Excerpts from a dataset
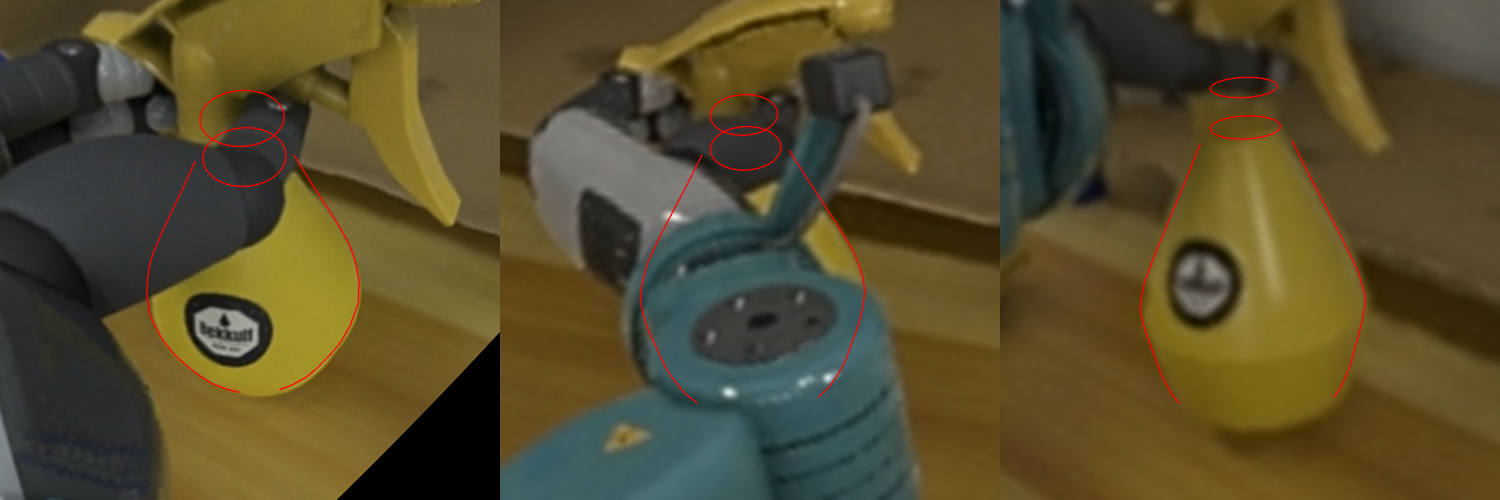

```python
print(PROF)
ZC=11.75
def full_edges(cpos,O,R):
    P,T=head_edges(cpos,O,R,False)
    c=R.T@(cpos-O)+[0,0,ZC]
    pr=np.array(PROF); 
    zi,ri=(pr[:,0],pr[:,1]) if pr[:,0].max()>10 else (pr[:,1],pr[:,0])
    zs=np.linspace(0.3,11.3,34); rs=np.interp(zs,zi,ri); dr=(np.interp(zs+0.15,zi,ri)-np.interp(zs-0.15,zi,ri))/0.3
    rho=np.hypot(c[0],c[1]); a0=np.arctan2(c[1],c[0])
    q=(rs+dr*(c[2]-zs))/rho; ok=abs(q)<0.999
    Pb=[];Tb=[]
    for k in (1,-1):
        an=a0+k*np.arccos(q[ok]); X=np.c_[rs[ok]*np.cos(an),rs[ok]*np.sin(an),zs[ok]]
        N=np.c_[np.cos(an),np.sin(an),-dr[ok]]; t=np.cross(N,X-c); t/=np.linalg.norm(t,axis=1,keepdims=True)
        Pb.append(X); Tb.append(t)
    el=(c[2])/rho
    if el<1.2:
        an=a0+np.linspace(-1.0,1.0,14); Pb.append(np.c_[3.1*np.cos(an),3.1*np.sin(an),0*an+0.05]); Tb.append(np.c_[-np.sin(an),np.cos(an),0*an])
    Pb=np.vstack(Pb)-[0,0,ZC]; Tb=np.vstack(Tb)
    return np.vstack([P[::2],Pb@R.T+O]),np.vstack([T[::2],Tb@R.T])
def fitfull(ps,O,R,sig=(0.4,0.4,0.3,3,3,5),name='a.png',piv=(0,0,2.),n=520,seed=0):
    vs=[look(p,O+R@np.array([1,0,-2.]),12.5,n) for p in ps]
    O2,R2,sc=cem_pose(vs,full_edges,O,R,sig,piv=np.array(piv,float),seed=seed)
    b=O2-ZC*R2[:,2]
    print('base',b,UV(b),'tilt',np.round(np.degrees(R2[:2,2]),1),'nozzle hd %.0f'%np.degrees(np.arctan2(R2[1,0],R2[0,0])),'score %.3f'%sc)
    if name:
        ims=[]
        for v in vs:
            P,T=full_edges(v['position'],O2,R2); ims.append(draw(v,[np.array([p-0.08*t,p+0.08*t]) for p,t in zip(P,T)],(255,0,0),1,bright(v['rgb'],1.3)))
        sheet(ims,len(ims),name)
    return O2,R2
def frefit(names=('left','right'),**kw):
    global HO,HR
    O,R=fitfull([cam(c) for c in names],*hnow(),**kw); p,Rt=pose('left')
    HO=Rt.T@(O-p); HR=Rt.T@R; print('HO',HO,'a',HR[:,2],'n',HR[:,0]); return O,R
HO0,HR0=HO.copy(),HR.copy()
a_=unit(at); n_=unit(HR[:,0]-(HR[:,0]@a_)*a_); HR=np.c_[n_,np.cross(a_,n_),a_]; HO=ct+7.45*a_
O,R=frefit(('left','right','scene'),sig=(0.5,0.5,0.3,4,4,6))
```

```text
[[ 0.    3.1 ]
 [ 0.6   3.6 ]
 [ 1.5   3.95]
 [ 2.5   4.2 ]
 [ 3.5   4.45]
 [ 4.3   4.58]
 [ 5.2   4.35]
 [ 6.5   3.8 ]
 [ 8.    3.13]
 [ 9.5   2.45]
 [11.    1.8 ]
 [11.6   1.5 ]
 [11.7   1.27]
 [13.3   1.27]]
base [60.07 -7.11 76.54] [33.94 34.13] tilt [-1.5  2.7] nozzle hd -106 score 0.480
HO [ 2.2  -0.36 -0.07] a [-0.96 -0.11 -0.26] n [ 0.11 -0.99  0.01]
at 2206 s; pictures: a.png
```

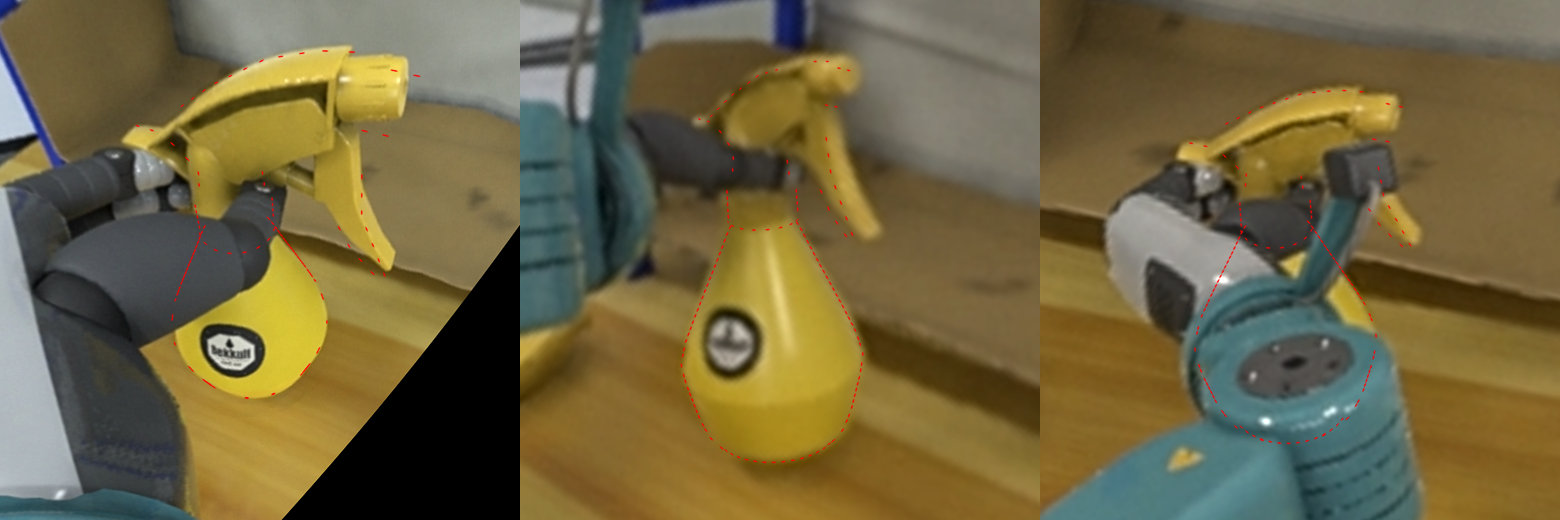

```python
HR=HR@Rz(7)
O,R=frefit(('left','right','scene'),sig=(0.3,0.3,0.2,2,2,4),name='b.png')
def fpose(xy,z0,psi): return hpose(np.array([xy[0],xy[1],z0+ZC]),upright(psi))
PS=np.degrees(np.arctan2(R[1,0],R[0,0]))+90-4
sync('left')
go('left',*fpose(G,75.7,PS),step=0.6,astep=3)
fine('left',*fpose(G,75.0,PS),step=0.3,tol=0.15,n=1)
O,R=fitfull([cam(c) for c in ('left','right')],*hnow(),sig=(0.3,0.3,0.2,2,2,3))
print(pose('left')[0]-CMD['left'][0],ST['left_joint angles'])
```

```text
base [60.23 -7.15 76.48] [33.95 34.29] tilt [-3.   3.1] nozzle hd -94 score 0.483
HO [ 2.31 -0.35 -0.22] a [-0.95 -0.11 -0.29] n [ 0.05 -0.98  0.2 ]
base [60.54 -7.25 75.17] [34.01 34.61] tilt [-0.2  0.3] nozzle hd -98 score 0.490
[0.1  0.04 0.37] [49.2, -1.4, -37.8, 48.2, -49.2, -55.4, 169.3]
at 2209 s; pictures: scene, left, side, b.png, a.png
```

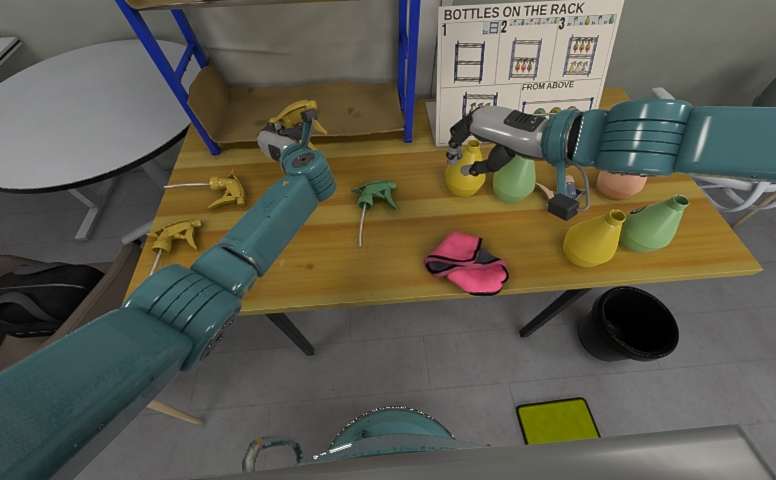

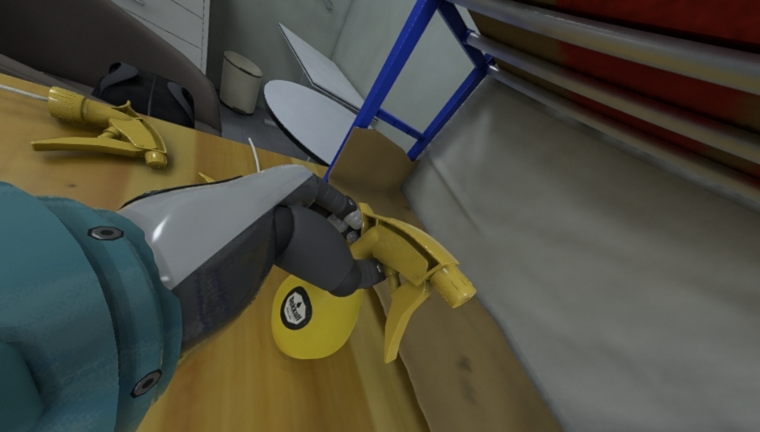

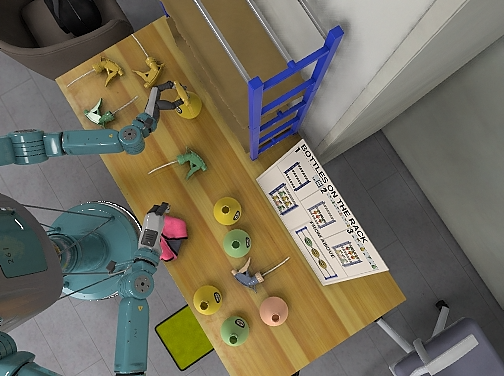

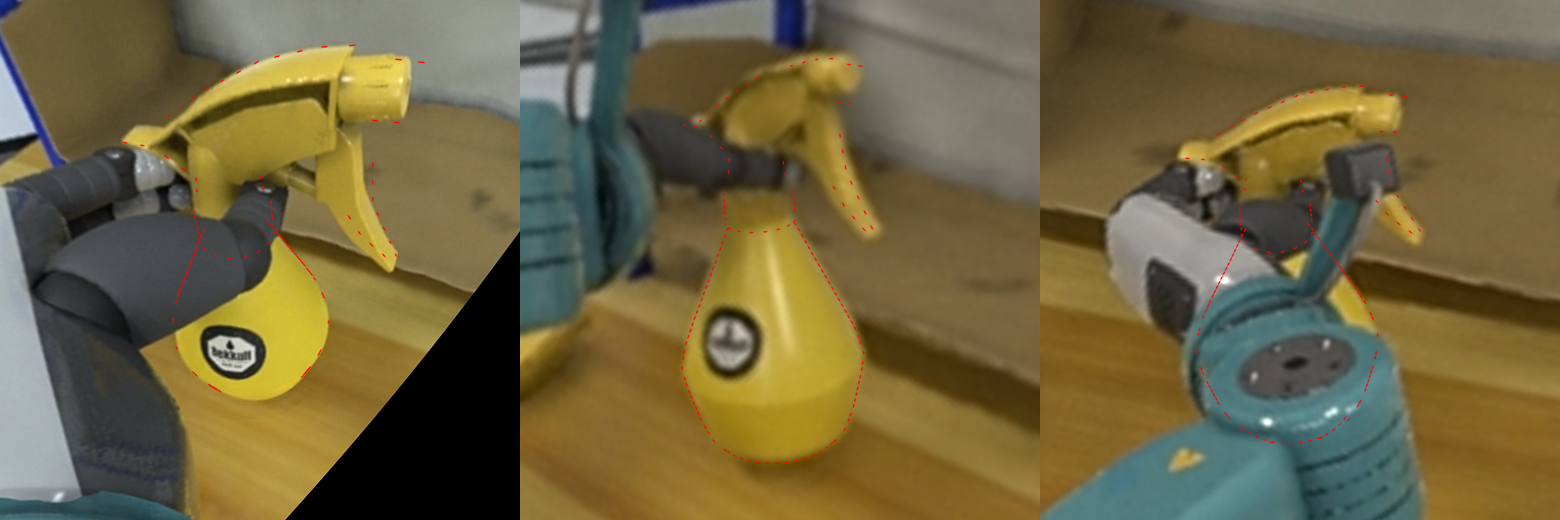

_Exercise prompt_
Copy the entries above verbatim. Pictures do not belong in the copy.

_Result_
```python
print(PROF)
ZC=11.75
def full_edges(cpos,O,R):
    P,T=head_edges(cpos,O,R,False)
    c=R.T@(cpos-O)+[0,0,ZC]
    pr=np.array(PROF); 
    zi,ri=(pr[:,0],pr[:,1]) if pr[:,0].max()>10 else (pr[:,1],pr[:,0])
    zs=np.linspace(0.3,11.3,34); rs=np.interp(zs,zi,ri); dr=(np.interp(zs+0.15,zi,ri)-np.interp(zs-0.15,zi,ri))/0.3
    rho=np.hypot(c[0],c[1]); a0=np.arctan2(c[1],c[0])
    q=(rs+dr*(c[2]-zs))/rho; ok=abs(q)<0.999
    Pb=[];Tb=[]
    for k in (1,-1):
        an=a0+k*np.arccos(q[ok]); X=np.c_[rs[ok]*np.cos(an),rs[ok]*np.sin(an),zs[ok]]
        N=np.c_[np.cos(an),np.sin(an),-dr[ok]]; t=np.cross(N,X-c); t/=np.linalg.norm(t,axis=1,keepdims=True)
        Pb.append(X); Tb.append(t)
    el=(c[2])/rho
    if el<1.2:
        an=a0+np.linspace(-1.0,1.0,14); Pb.append(np.c_[3.1*np.cos(an),3.1*np.sin(an),0*an+0.05]); Tb.append(np.c_[-np.sin(an),np.cos(an),0*an])
    Pb=np.vstack(Pb)-[0,0,ZC]; Tb=np.vstack(Tb)
    return np.vstack([P[::2],Pb@R.T+O]),np.vstack([T[::2],Tb@R.T])
def fitfull(ps,O,R,sig=(0.4,0.4,0.3,3,3,5),name='a.png',piv=(0,0,2.),n=520,seed=0):
    vs=[look(p,O+R@np.array([1,0,-2.]),12.5,n) for p in ps]
    O2,R2,sc=cem_pose(vs,full_edges,O,R,sig,piv=np.array(piv,float),seed=seed)
    b=O2-ZC*R2[:,2]
    print('base',b,UV(b),'tilt',np.round(np.degrees(R2[:2,2]),1),'nozzle hd %.0f'%np.degrees(np.arctan2(R2[1,0],R2[0,0])),'score %.3f'%sc)
    if name:
        ims=[]
        for v in vs:
            P,T=full_edges(v['position'],O2,R2); ims.append(draw(v,[np.array([p-0.08*t,p+0.08*t]) for p,t in zip(P,T)],(255,0,0),1,bright(v['rgb'],1.3)))
        sheet(ims,len(ims),name)
    return O2,R2
def frefit(names=('left','right'),**kw):
    global HO,HR
    O,R=fitfull([cam(c) for c in names],*hnow(),**kw); p,Rt=pose('left')
    HO=Rt.T@(O-p); HR=Rt.T@R; print('HO',HO,'a',HR[:,2],'n',HR[:,0]); return O,R
HO0,HR0=HO.copy(),HR.copy()
a_=unit(at); n_=unit(HR[:,0]-(HR[:,0]@a_)*a_); HR=np.c_[n_,np.cross(a_,n_),a_]; HO=ct+7.45*a_
O,R=frefit(('left','right','scene'),sig=(0.5,0.5,0.3,4,4,6))
```

```text
[[ 0.    3.1 ]
 [ 0.6   3.6 ]
 [ 1.5   3.95]
 [ 2.5   4.2 ]
 [ 3.5   4.45]
 [ 4.3   4.58]
 [ 5.2   4.35]
 [ 6.5   3.8 ]
 [ 8.    3.13]
 [ 9.5   2.45]
 [11.    1.8 ]
 [11.6   1.5 ]
 [11.7   1.27]
 [13.3   1.27]]
base [60.07 -7.11 76.54] [33.94 34.13] tilt [-1.5  2.7] nozzle hd -106 score 0.480
HO [ 2.2  -0.36 -0.07] a [-0.96 -0.11 -0.26] n [ 0.11 -0.99  0.01]
at 2206 s; pictures: a.png
```


```python
HR=HR@Rz(7)
O,R=frefit(('left','right','scene'),sig=(0.3,0.3,0.2,2,2,4),name='b.png')
def fpose(xy,z0,psi): return hpose(np.array([xy[0],xy[1],z0+ZC]),upright(psi))
PS=np.degrees(np.arctan2(R[1,0],R[0,0]))+90-4
sync('left')
go('left',*fpose(G,75.7,PS),step=0.6,astep=3)
fine('left',*fpose(G,75.0,PS),step=0.3,tol=0.15,n=1)
O,R=fitfull([cam(c) for c in ('left','right')],*hnow(),sig=(0.3,0.3,0.2,2,2,3))
print(pose('left')[0]-CMD['left'][0],ST['left_joint angles'])
```

```text
base [60.23 -7.15 76.48] [33.95 34.29] tilt [-3.   3.1] nozzle hd -94 score 0.483
HO [ 2.31 -0.35 -0.22] a [-0.95 -0.11 -0.29] n [ 0.05 -0.98  0.2 ]
base [60.54 -7.25 75.17] [34.01 34.61] tilt [-0.2  0.3] nozzle hd -98 score 0.490
[0.1  0.04 0.37] [49.2, -1.4, -37.8, 48.2, -49.2, -55.4, 169.3]
at 2209 s; pictures: scene, left, side, b.png, a.png
```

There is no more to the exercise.